NASA administrator Charles Bolden said that the countries might collaborate on a mission to Mars.

"The direction of our collaboration is Mars. We are in discussions about how best to use resources, finances, determine time-frames and how to coordinate our efforts so that activities are not duplicated," Bolden said, as reported by Vesti.

Several rovers and orbiters are currently studying Mars; the latest is ExoMars, a joint mission by Roscosmos and the European Space Agency, launched from Baikonur in March 2016. However, a human mission is planned for the 2030s at the earliest.

In July 2015 William Gerstenmaier, NASA's Associate Administrator for Human Exploration and Operations said that political differences between Washington and Moscow should not interfere with space exploration programs.

"We are very reliant on one another," in the ISS project, and mission control centers in Moscow and Houston are in daily contact, Gerstenmaier said.

On Tuesday Anatoly Zak, author of RussianSpaceWeb.com, presented several of the options under discussion in an article for Popular Mechanics.

Zak revealed that American aerospace companies like Boeing and Lockheed Martin have been working with Russian colleagues from spacecraft manufacturers RSC Energia and GKNPTs Khrunichev to devise mission strategies.

Several of the strategies under discussion envisage the creation of an international "habitat" in cislunar space, the vicinity of the moon.

This base "could serve as a platform for the exploration of our natural satellite and a springboard for missions to asteroids and even to Mars," Zak wrote.

"The two sides seem to understand why they need each other, and how the pieces fit together. For their part, the Russians have mastered the development and operation of space modules that can house crews and provide propulsion for years at a time. (As it) turns out, that's exactly what the US could use. Such a habitat would expand the livable volume for the Orion crews beyond the cramped one-room compartment of the ship's command module, extending the possibilities for missions."

At an ISS research and development conference in San Diego last week, NASA's William Gerstenmaier confirmed to Zak that near-lunar missions are being considered as a stepping stone for a future manned mission to Mars.

"Don't think of it as a space station around the Moon. Think of it as the beginning of the Mars transit system," Gerstenmaier said. NASA plans to launch its Orion spacecraft in the 2020s, when it will take astronauts to explore an asteroid, and it hopes to put Mars within the reach of humans in the 2030s.
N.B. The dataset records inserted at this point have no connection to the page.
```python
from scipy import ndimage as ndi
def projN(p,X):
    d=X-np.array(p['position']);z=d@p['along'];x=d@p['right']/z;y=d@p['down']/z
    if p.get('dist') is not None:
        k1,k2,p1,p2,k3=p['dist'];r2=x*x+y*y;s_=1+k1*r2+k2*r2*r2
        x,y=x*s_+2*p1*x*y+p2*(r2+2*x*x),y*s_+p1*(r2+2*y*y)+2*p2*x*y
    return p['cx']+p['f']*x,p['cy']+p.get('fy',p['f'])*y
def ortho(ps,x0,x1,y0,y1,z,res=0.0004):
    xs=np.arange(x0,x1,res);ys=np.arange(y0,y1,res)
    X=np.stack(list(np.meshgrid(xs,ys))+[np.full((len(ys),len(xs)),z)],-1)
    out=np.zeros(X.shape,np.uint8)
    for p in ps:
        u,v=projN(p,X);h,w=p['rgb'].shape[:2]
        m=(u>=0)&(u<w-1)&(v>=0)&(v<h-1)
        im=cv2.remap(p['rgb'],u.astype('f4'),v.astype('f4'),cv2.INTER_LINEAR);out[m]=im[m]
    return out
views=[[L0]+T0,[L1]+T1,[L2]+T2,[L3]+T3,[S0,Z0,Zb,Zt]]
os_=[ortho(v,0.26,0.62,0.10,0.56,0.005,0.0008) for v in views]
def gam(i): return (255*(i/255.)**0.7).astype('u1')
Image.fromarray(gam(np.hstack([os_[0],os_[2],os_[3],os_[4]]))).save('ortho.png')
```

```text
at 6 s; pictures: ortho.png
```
On the ISS, investigations are being carried out to understand how to protect the human body for longer durations in space, which a human mission to Mars would require.

In March 2016 American astronaut Scott Kelly and Russian cosmonaut Mikhail Kornienko landed in Kazakhstan after spending a record 340 days in space, aboard the ISS.

One particular research project during the "One-year mission" examined fluid shifts that occur when bodily fluids move into the upper body during weightlessness, which may cause pressure on the head, similar to that experienced by a person standing on their head.